今でも、新しい文法に出会うと戸惑うことはあります。
それでも以前より、「最初は分からなくても、何度も触れていれば少しずつ見えてくる」と思えるようになりました。
今回の 있는 も、私にとってはそんな経験の一つだったのです。
まとめ
韓国語を勉強していた頃の私は、–(으)ㄴ 것 같다 の活用を少しずつ理解し始めた頃に、있는 것 같아요 という形を見てまた立ち止まりました。
形容詞なら (으)ㄴ が付くと思っていたため、
「どうして 있는 になるのだろう?」
と、とても不思議だったのを覚えています。
調べてみると、있다 と 없다 は現在連体形で 있는・없는 という形になることを知りました。

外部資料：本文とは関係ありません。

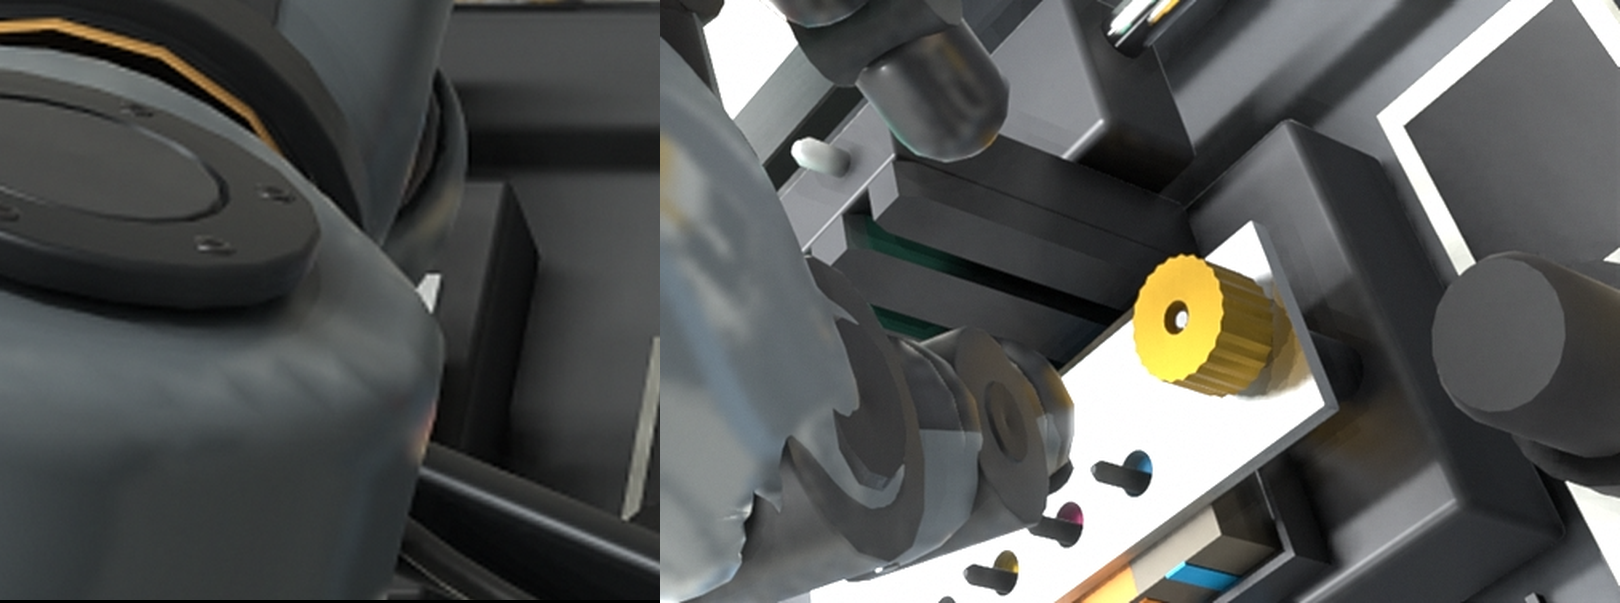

でも、その説明を読んだからといって、すぐに理解できたわけではありません。
ドラマや会話、例文の中で何度も出会ううちに、少しずつ「韓国語ではこの形が自然なんだ」と感じられるようになっていったのです。
今振り返ると、この出来事を通して私が学んだのは、「ルールを覚えたら終わり」ではないということでした。
韓国語には、基本のルールを知った後に、「あれ?」と立ち止まる場面が何度もあります。
でも、そのたびに調べたり、実際の韓国語に触れたりしながら理解を深めていくことで、少しずつ見える景色が変わっていきました。
これからも、また新しい文法や活用で迷うことがあると思います。
それでも今は、「また止まった」と感じたその瞬間が、次の理解につながる一歩なのだと思っています。